What is he talking about? No examples are provided. Other than Bob Rae’s pro-union bill that Mike Harris repealed, and occasional back-to-work legislation, I’m not aware of any labour rights/privileges biting the dust. He also ignores the fact that many workers do not support their union, or favour unions in general. Or would admitting this be too "unruly" for the elites? The ones in charge of maintaining our national identity as a progressive people without a stable political consensus?

Ignatieff: "Some people are losing [their rights]. Ask organized labour. They’d say they have fewer rights – and less power – than fifty years ago. Closed shop agreements have been challenged, successfully, on the grounds that they violate the individual’s right to choose what group he wishes to join" (16).

And: "… union rights to closed shops and collective bargaining used to be regarded as a dastardly infringement on the freedom of individual workers and employers alike." (4-5)

Indeed they are. There is no "right" to a closed shop or collective bargaining, despite fatuous decisions to the contrary by the Supreme Court of Canada. The applicable right is freedom of association, which by definition includes the right not to associate (i.e., to boycott).

And more: "Even if we grant that individual and collective rights in the labour market need always to be balanced, it is clear that the pendulum has swung too far. Too many workers have no job security, no pension rights, no holiday rights, and they are working too many hours. This is the dark side of our affluence." (16)

This has nothing to do with affluence, and everything to do with the expansion of Big Government that strangles the economy, pays thousands of unproductive people within and outside of government, and causes overall economic productivity to decline. There is really no such thing as "job security", although it is much more likely to exist de facto in a free economy. Pensions are not rights, they are contracted benefits. And who exactly had their holidays taken away?

Ignatieff: "rights talk tends to focus attention not on the way the private economy runs, but on the way state power is exercised over us. Rights have both a positive and a negative relationship to state power. Positively, rights define our entitlements to state programs, such as unemployment insurance, welfare, health care and pensions. Negatively, rights are the instrument we have to rein in what Shakespeare called the insolence of office. Our rights are supposed to prevent governments from reading our mail, taking away our property without compensation, or making decisions without our consent" (30).

"Positive rights" is an anti-concept that essentially means the right to violate the ("negative") rights of others. This means they are a fraud, not rights at all. Taxation is a rights violation (i.e., use of force), but "positive rights" could not exist without it. If each of us had an unlimited right to the resources of others, where could one draw the line?
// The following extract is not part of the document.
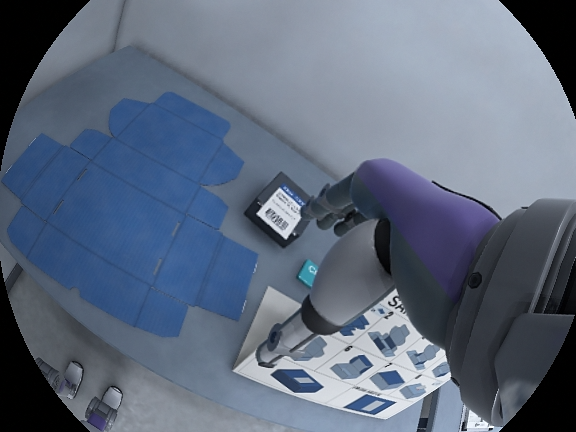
Yet this is what the progressives would have us believe. Ignatieff has noted elsewhere that we’re not allowed to solve our disputes by force or fraud (page 32). When individual rights are respected, this rule applies equally to government actions. Even taking away property with compensation is a violation of an individual’s property rights.

Ignatieff unwittingly exposes the "social rights" and "positive rights" fraud: "Many of the provisions of [the Universal Declaration of Human Rights] – including those for medical insurance, unemployment compensation and paid holidays – may not be especially realistic as an agenda for social rights in the nations of the Third World, but they certainly encapsulate a very Canadian dream of social decency." (10)
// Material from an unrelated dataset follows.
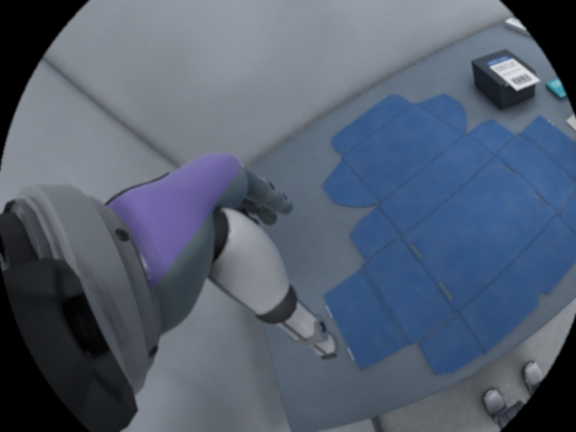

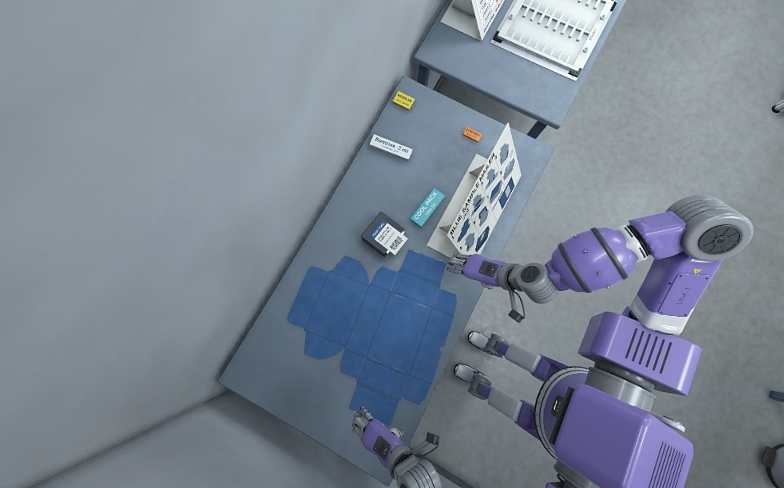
If genuine rights are the issue, this means that either Third World nations violate rights (quite apart from their dictatorships) or these things are not rights at all. Rights are supposed to be universal, something that government is required to protect and cannot overlook; they’re not supposed to be optional, and definitely not dependent on "social decency".

Later: "the Canadian majority has had to pay for the rights revolution. Certainly the cost of meeting rights claims – and these include rights to welfare, employment insurance, pay equity, and aboriginal title – helped to increase the federal deficit. By 1995, the problems demanded a solution. But the solution – cutbacks to federal services – further weakened the welfare and regional adjustment programs that hold the country together. In this way, meeting rights claims has not always strengthened the sinews of national unity." (119)

Robbing Peter to pay Paul is divisive, not a way to strengthen national unity. Welfare and (especially) equalization and so-called regional adjustment programs diminish national unity, they don’t "hold the country together".

When it comes to "human rights", Ignatieff really gets confused.

Ignatieff: "… inherent rights would include the right not to be tortured, abused, beaten, or starved. These inherent rights we now call human rights, and they have force whether or not they are explicitly recognized in the laws of nation-states." (28)

This quote is consistent with the principle against the use of force. But the kangaroo court human rights commissions don’t deal with the right not to be abused, etc., but rather with the alleged rights not to be offended and not to be discriminated against – entirely different things.

Ignatieff: "… civil and political rights … derive from citizenship in particular national communities", whereas "human rights … don’t derive from citizenship or membership in a particular nation. … The basic problem with human rights is that it is not clear what community the rights refer to, or what remedies they confer." (34)

The last sentence is profoundly silly. The right not to be tortured, etc., is an individual right that does not derive from any community – it derives from the nature of human existence and the requirements for survival. Legal procedural rights vary from place to place, as do democratic political institutions, so in that sense it’s fair to say that civil and political rights do derive partly from citizenship while individual rights are inherent. As for the term "remedy" here, it may be an anti-concept, but unfortunately one that has been adopted into Canadian law.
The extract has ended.